Friday, May 11, 2012

Learn Our History Today:
On May 11, 1943, during World War II, the Allies began an operation to recapture the Island of Attu in the Aleutian Island chain, which had been captured by Japanese forces earlier in April 1942. Unfortunately, the Allies were plagued by problems. First off, the Allies did not have nearly enough landing craft to properly land all their troops and equipment. In addition, the equipment that was available struggled to operate properly due to the bitter cold. There was also a shortage of suitable beaches where the landings could take place. This lack of beaches caused some of the troops to suffer from frostbite because proper supplies could not be delivered.  The fighting on Attu was brutal because the Japanese decided to dig in on the hills of the Island, instead of contesting the landings.
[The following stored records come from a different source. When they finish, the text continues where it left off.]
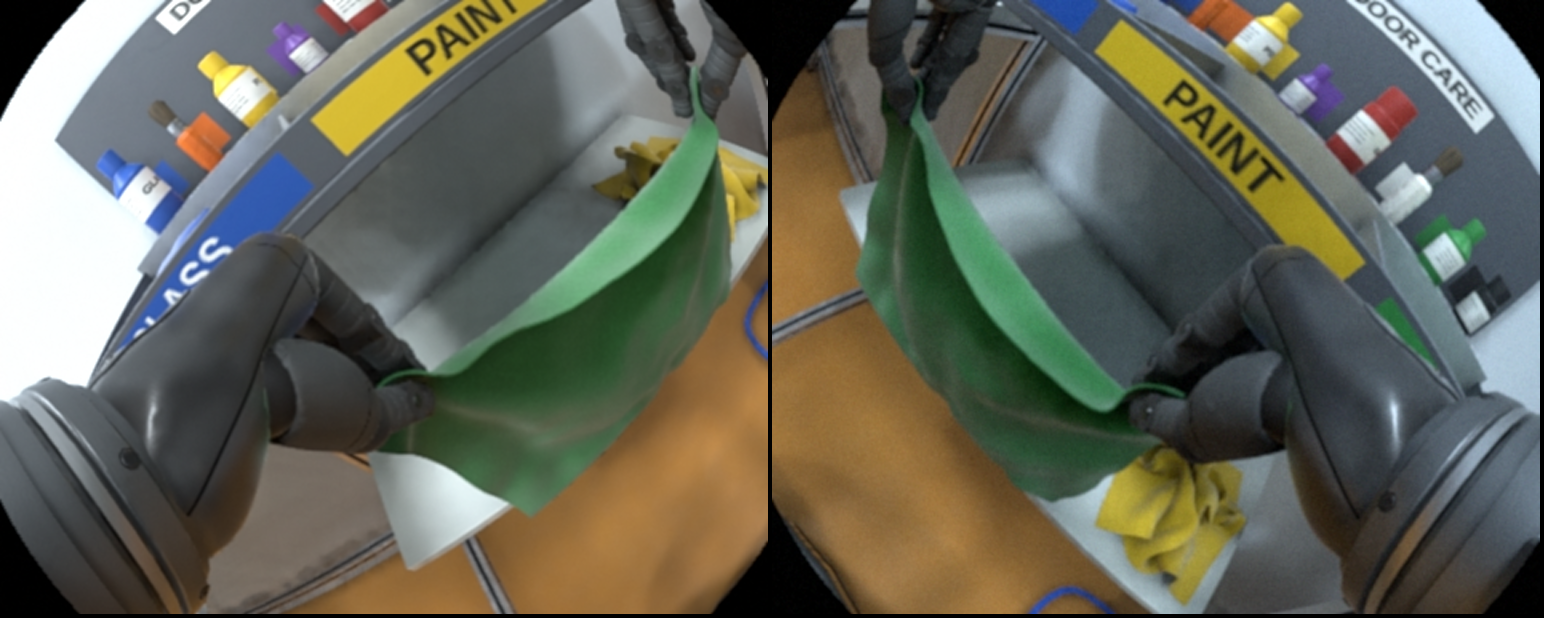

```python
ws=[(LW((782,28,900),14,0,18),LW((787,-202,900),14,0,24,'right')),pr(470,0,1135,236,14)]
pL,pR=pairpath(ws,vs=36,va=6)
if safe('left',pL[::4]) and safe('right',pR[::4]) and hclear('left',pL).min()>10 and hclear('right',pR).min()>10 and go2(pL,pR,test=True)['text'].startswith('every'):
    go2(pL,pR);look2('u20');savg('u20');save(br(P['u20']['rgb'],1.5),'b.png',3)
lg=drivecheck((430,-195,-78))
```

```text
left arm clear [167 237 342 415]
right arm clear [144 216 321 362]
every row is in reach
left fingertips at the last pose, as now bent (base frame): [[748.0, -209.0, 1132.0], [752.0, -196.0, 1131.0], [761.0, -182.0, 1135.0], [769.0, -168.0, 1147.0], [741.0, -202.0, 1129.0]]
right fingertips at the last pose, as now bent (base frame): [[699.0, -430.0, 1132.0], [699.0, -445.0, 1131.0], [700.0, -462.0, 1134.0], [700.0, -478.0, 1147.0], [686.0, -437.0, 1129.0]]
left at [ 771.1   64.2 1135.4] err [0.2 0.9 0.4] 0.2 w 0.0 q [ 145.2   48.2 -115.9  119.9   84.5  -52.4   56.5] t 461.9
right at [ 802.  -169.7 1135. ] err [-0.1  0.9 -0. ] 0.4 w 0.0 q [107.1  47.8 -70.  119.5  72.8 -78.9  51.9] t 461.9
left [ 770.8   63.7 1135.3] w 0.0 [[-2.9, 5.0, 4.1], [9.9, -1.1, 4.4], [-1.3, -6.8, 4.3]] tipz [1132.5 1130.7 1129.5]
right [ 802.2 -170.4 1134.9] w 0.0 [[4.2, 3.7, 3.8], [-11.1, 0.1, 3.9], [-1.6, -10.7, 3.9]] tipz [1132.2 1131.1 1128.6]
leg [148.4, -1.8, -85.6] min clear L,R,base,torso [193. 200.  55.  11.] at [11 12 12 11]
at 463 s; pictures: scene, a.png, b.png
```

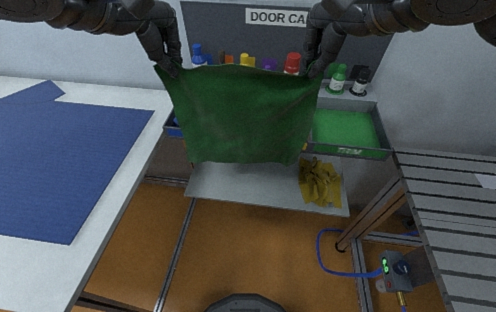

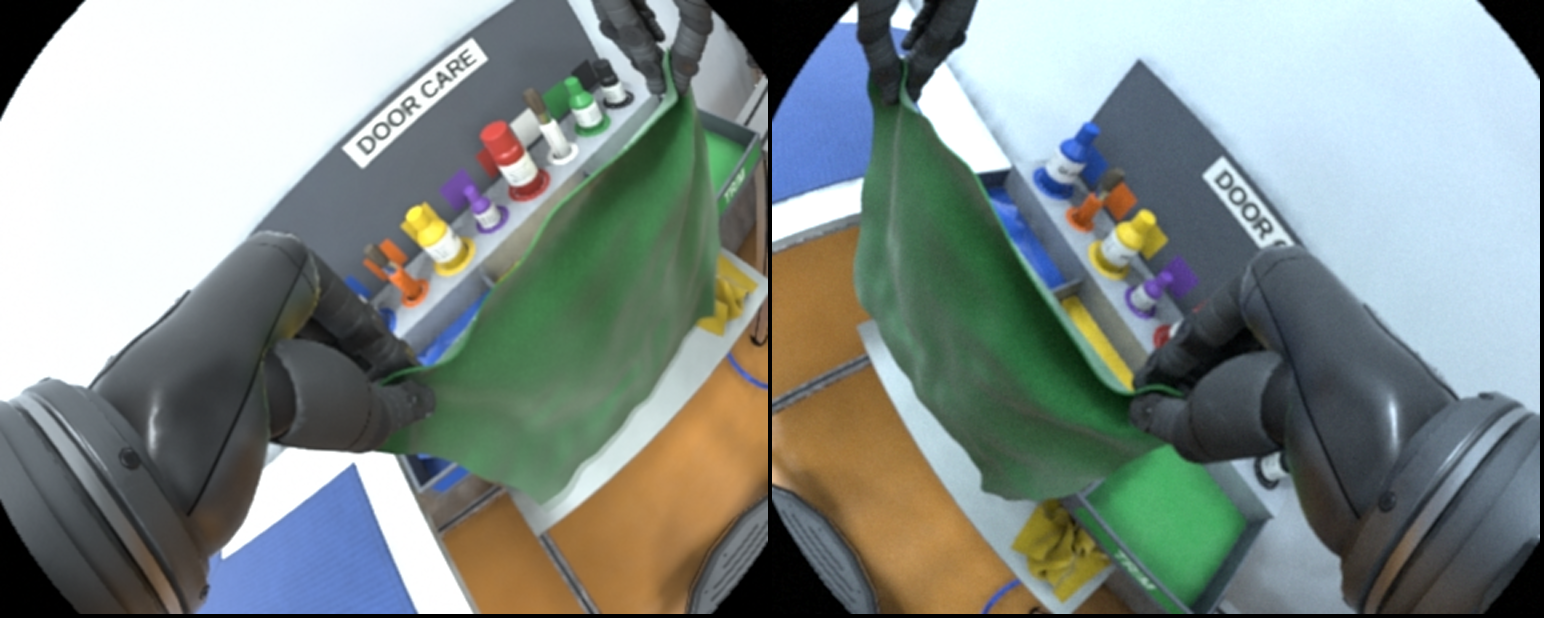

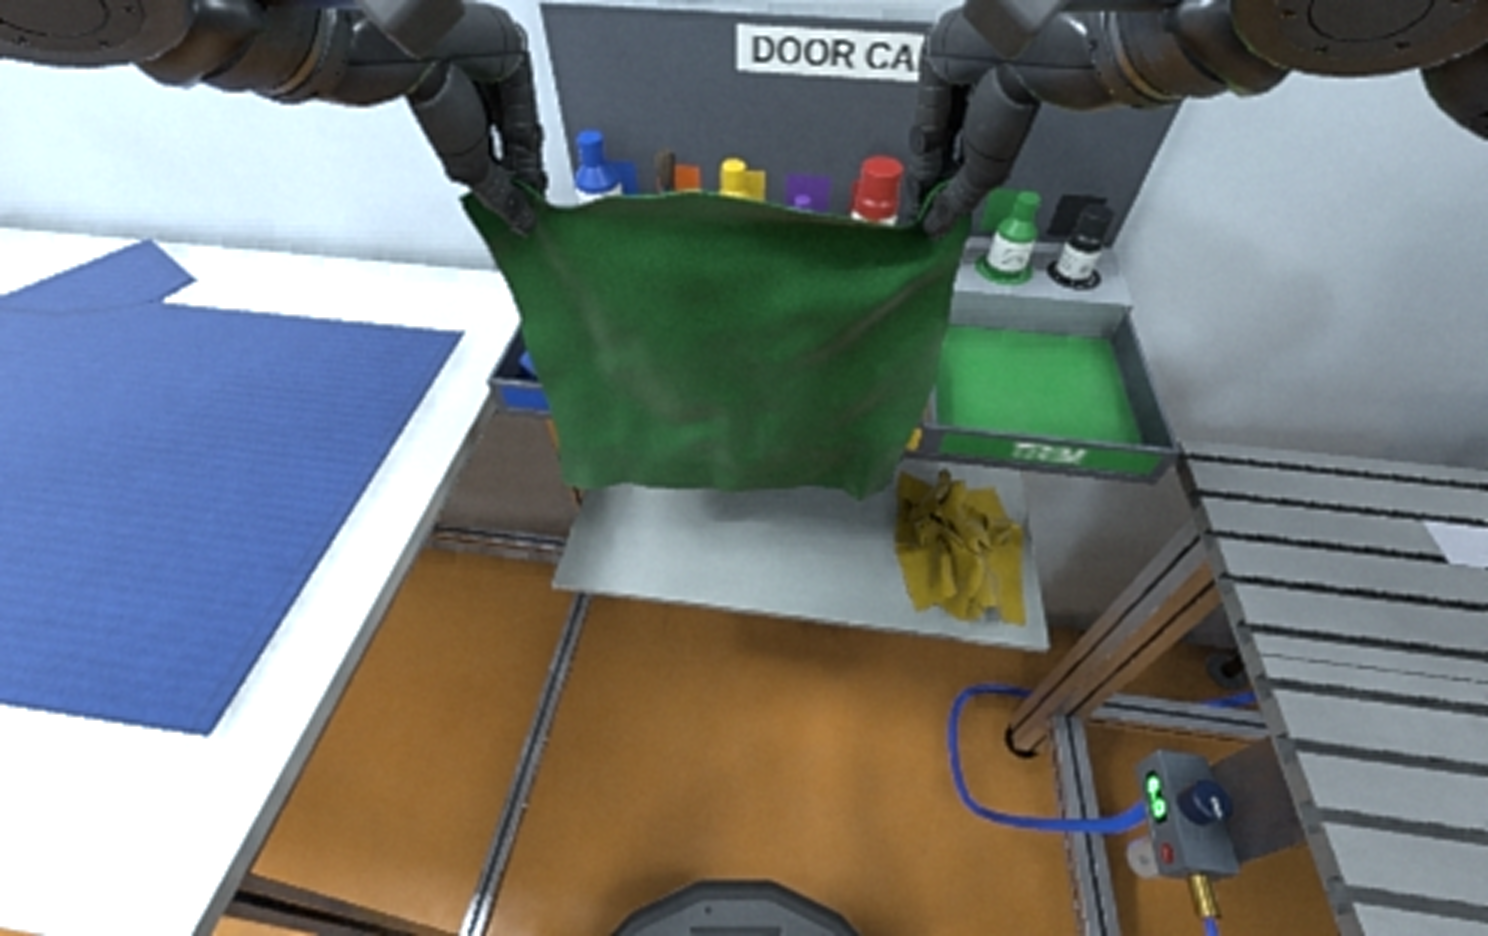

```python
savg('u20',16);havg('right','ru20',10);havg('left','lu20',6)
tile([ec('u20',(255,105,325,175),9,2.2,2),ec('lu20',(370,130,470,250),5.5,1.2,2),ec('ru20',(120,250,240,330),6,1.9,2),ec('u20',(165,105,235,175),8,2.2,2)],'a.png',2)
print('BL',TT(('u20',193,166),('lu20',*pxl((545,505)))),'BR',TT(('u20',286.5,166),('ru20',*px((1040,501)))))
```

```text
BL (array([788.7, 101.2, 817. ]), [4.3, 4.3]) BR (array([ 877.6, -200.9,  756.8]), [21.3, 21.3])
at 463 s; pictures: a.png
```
At the end of the campaign, the last Japanese forces on the Island launched one of the largest banzai charges of the entire war, resulting in brutal, furious hand-to-hand combat.  A total of 3,929 U.S. troops were lost taking Attu, with many being killed or wounded by Japanese booby traps.  The Japanese lost over 2,850 men killed, almost their entire force. Only 29 Japanese soldiers were taken alive.

Also on May 11, during the Second World War, in 1945, off the coast of Okinawa, the USS Bunker Hill was hit by two Japanese kamikaze planes. One plane hit the flight deck destroying warplanes filled with gasoline and ammunition, igniting a massive fire. 30 seconds afterward, a second plane crashed through the area where the fire had erupted, dropping a 550-pound bomb simultaneously. Several huge explosions then shook the ship and the already massive gasoline fires flared up even further. The Bunker Hill’s crew suffered 346 killed, 264 wounded, and 43 missing. The ship itself was heavily damaged and required months of repair to be fully operational once again.